Pusat Analisis Informasi Pariwisata

Icon

Wajah Indonesia dalam “Bidding” FIFA World Cup (1)

Oleh Jones Sirait

Skeptis dan pesimis. Itulah yang tergambar dari sejumlah komentar di Indonesia ketika asosiasi sepakbola kita, Persatuan Sepakbola Seluruh Indonesia (PSSI), secara resmi mengajukan diri menjadi tuan rumah FIFA World Cup 2018 atau 2022 sebelum batas waktu yang diberikan FIFA yaitu 2 Februari 2009 lalu.

Sejumlah alasan untuk pesimis itu sudah disampaikan, misalnya, soal prestasi sepakbola kita yang jeblok. Masa, peringkat 144 dunia dengan “pemain dan penonton hobi menggebuki wasit” berani ikut bidding event besar sekelas FIFA World Cup? Masa, sebuah bangsa yang infrastrukturnya saja masih repot begitu nekad? Masa, sebuah negara yang selalu saja diganggu oleh aksi keamanan seperti terorisme tak mengukur diri?

Saya bukan ahli sepak bola, bukan pula orang politik. Tidak pula ada kaitannya dengan para pihak di PSSI yang terkesan memaksakan diri atau seperti disebut-sebut menjadikannya sebagai ambisi pribadi? Tapi, terlepas dari apapun saya merasa ada yang hilang dari permukaan ketika rencana ini diperdebatkan. Diantaranya adalah sudah hilangkah rasa percaya diri bangsa ini? Mengapa kita justru mengecilkan harga diri kita di tengah upaya ”setengah mati” kita untuk membangun citra di tengah masyarakat global, dan bagaimana kita –negeri yang berpenduduk 220 juta dan hampir seluruhnya ”gila bola”, tengah bersusah payah untuk membangun industri kita khususnya pariwisata dan MICE yang bisa menjadi lokomotif pembangunan berbagai bidang lain?

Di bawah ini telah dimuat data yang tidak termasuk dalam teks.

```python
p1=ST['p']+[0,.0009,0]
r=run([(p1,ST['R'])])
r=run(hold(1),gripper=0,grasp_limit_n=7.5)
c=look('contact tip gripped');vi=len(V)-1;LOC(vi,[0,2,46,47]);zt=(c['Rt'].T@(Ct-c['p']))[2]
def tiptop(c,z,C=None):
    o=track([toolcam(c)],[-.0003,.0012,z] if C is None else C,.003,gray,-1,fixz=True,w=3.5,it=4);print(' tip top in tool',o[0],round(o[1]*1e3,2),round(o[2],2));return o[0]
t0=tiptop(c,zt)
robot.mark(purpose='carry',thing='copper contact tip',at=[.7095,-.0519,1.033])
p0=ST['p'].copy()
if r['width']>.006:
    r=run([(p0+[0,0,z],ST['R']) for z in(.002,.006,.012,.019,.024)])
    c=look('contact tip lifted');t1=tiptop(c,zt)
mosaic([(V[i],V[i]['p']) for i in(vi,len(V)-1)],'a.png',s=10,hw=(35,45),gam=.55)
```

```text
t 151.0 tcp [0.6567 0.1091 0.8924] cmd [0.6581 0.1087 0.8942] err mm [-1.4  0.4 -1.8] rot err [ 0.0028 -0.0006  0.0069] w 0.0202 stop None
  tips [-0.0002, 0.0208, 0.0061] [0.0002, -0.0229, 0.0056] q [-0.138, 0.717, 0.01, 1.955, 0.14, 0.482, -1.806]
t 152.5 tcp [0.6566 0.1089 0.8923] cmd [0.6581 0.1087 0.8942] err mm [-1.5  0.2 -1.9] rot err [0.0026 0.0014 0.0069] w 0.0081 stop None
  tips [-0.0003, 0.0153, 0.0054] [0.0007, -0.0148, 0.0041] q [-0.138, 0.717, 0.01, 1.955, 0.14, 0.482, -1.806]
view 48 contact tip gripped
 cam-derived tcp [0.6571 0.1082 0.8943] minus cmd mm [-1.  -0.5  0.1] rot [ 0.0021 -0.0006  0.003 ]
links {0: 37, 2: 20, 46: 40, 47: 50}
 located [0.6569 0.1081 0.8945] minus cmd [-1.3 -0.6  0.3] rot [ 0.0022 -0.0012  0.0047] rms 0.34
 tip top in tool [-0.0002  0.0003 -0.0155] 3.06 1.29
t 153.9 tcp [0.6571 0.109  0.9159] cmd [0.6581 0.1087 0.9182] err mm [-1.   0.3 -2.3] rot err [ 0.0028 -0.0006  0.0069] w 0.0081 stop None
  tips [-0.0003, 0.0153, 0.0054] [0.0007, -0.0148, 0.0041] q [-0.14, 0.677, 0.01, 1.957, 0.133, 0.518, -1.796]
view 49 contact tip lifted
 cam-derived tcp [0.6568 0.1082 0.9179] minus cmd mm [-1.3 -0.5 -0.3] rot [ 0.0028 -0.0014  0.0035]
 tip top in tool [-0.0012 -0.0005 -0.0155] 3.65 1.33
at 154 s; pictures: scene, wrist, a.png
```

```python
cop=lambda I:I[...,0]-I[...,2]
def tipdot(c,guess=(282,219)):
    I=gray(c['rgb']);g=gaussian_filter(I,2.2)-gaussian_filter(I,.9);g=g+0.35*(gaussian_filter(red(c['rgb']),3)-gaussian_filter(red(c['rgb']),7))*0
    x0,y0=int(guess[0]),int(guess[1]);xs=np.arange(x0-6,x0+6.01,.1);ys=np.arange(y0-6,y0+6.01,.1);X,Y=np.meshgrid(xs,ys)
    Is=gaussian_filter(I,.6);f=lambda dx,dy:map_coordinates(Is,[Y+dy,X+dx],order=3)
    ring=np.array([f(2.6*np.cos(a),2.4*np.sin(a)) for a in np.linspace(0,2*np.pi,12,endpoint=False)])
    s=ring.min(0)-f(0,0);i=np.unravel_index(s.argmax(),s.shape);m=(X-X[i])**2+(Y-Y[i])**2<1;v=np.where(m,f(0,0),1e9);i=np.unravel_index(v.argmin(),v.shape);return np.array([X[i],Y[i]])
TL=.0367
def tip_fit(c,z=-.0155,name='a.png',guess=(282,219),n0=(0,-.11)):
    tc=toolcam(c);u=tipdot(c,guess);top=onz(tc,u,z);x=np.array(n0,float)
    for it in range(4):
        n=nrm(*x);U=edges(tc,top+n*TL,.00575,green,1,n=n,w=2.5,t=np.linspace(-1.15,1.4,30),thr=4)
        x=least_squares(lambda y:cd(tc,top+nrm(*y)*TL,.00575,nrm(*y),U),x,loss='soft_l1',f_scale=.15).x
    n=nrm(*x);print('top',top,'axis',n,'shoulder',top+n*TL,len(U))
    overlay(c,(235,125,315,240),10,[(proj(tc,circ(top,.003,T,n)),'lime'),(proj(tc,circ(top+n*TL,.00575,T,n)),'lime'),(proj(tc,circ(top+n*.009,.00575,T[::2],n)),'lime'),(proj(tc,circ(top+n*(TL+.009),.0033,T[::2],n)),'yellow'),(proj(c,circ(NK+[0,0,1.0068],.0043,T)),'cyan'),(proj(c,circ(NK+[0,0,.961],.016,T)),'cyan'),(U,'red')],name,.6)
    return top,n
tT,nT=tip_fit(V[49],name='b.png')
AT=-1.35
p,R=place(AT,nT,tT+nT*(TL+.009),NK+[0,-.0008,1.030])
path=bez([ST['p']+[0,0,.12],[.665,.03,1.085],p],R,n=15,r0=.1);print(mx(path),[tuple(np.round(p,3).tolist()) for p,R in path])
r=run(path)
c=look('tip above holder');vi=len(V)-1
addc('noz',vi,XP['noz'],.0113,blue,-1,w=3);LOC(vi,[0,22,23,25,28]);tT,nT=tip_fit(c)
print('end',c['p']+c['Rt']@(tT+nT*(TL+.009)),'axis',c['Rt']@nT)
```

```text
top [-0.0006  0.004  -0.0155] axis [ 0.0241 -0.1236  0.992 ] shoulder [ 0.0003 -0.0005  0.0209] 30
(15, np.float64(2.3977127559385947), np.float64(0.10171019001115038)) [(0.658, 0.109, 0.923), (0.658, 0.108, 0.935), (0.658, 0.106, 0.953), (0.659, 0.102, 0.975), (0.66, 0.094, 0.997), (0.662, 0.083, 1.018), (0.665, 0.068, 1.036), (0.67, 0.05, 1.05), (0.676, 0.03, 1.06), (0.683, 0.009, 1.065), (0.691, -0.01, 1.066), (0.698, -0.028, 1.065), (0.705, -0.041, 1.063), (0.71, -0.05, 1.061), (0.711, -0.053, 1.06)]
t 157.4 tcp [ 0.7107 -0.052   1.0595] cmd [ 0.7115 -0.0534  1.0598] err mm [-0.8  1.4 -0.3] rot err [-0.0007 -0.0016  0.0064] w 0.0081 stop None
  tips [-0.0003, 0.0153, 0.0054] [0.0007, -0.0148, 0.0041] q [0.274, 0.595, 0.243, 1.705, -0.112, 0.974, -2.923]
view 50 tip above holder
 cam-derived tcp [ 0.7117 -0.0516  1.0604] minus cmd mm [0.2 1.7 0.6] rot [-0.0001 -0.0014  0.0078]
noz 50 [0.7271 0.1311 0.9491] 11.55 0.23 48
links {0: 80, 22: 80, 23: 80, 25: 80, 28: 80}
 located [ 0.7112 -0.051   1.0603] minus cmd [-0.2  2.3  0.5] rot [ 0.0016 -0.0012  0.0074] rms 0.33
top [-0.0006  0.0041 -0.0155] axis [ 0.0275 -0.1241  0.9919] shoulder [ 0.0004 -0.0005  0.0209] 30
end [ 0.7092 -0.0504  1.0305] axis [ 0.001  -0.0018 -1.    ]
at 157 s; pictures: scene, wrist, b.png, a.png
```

Pertama-tama, kita harus mengingatkan bahwa sebagai anggota asosiasi FIFA dan anggota konfederasi sepakbola Asia (AFC), Indonesia memiliki hak yang sama untuk ikut bidding menjadi tuan rumah seperti halnya negara-negara lain. Apalagi inilah sejarah pertama Indonesia mengajukan diri sebagai tuan rumah FIFA World Cup dalam sejarah berdirinya asosiasi ini.Jikapun gagal hal itu bukanlah sesuatu yang memalukan. Kita bisa belajar dari Qatar ataupun Morokko yang gagal nge-bid pada 2006 dan 2010. Bahkan Qatar memilih ngotot untuk ikut bid 2018 dan 2022. Mereka memilih terus maju dan tidak menyerah sebelum bertanding.

Betul bahwa infrastruktur memang menjadi persoalan sangat vital di sini, tapi menurut saya, kita tak perlu terlalu tertekan karena faktanya tidak ada satu negarapun yang mengajukan diri sebagai tuan rumah event besar seperti World Cup yang benar-benar siap. Sebagai bukti lihat saja negara yang telah sukses menggelar Olimpiade sekalipun seperti Australia, dan Amerika tetap meyakinkan upaya perbaikan, pengembangan dan pembangunan venue baru itu.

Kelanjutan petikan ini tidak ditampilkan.